In Vitro and In Silico Characterization of N-Formylated Two-Peptide Bacteriocin from Enterococcus faecalis CAUM157 with Anti-Listeria Activity
- Authors
- Elnar, Arxel G; Kim, Geun-Bae
- Issue Date
- May-2024
- Publisher
- SPRINGER
- Keywords
- Enterococcus faecalis; Antibiofilm activity; N-formylated bacteriocins; Pathogen inhibition; Purification; Whey media
- Citation
- Probiotics and antimicrobial proteins
- Journal Title
- Probiotics and antimicrobial proteins
- URI
- https://scholarworks.bwise.kr/cau/handle/2019.sw.cau/73951
- DOI
- 10.1007/s12602-024-10265-9
- ISSN
- 1867-1306
1867-1314
- Abstract
- Enterococcus faecalis CAUM157 (KACC 81148BP), a Gram-positive bacteria isolated from raw cow's milk, was studied for its bacteriocin production. The antimicrobial activity of CAUM157 was attributed to a two-peptide class IIb bacteriocin with potent activity against food-borne pathogen Listeria monocytogenes and periodontal disease-causing pathogens (Prevotella intermedia KCTC 15693T and Fusobacterium nucleatum KCTC 2488T).
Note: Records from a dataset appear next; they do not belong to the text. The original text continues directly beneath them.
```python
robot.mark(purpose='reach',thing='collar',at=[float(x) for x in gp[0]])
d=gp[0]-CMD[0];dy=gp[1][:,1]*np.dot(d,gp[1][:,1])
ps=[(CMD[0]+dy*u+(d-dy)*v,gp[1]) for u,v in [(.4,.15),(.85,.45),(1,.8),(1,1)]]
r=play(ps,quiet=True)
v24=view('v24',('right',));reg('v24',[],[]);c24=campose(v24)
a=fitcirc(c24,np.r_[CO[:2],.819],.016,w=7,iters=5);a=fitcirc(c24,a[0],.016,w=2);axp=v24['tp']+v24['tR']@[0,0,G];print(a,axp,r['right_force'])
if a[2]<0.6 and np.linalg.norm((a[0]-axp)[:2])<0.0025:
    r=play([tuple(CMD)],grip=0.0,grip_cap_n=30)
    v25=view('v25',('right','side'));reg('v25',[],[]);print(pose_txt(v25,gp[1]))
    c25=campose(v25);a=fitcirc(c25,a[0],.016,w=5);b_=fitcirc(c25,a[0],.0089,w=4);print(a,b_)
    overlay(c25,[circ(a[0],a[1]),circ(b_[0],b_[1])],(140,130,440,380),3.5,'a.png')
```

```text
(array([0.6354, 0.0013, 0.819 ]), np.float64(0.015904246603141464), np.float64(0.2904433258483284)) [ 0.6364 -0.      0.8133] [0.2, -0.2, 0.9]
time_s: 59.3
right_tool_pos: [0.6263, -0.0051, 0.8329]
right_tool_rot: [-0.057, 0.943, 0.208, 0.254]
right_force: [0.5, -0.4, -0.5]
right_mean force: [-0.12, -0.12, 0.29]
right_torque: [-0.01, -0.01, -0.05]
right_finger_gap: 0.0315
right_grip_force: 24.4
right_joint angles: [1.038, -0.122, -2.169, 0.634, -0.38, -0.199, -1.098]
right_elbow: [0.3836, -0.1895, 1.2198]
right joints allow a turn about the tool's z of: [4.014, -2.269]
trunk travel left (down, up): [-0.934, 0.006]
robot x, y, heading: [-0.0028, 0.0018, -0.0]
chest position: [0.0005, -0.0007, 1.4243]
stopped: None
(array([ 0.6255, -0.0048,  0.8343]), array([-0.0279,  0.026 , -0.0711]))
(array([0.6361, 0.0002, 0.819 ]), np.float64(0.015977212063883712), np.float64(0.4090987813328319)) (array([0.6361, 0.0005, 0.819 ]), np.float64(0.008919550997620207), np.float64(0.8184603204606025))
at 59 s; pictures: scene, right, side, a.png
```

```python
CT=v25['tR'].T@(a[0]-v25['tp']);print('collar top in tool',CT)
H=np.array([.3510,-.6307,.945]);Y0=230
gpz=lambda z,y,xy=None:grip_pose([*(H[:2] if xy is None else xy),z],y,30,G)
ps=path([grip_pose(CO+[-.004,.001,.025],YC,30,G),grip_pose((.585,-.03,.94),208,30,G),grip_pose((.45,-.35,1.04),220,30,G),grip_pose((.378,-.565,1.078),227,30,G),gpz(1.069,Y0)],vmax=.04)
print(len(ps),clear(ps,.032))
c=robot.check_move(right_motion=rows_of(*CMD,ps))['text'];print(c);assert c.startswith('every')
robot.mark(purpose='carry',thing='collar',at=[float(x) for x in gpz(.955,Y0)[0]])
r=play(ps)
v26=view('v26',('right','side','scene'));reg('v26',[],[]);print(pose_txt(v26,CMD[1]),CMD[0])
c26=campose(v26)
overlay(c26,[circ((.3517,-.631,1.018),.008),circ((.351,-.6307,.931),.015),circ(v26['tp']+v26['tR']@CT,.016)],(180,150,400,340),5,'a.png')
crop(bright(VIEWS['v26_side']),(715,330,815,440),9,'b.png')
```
M157 bacteriocins exhibit high temperature and pH stability and resist hydrolytic enzyme degradation and detergent denaturation, potentially due to their structural conformation. Based on amino acid sequence, M157A and M157B were predicted to be 5.176 kDa and 5.182 kDa in size, respectively. However, purified bacteriocins and chemically synthesized N-formylated M157 peptides both showed 5.204 kDa (M157A) and 5.209 kDa (M157B) molecular mass, confirming the formylation of the N-terminal methionine of both peptides produced by strain CAUM157. Furthermore, the strain demonstrated favorable growth and fermentation with minimal bacteriocin production when cultured in whey-based media, whereas a 1.0% tryptone or soytone supplementation resulted in higher bacteriocin production. Although Ent. faecalis CAUM157 innately harbors genes for virulence factors and antimicrobial resistance (e.g., tetracycline and erythromycin), its bacteriocin production is valuable in circumventing the need for live microorganisms, particularly in food applications for pathogen control. © 2024. The Author(s), under exclusive licence to Springer Science+Business Media, LLC, part of Springer Nature.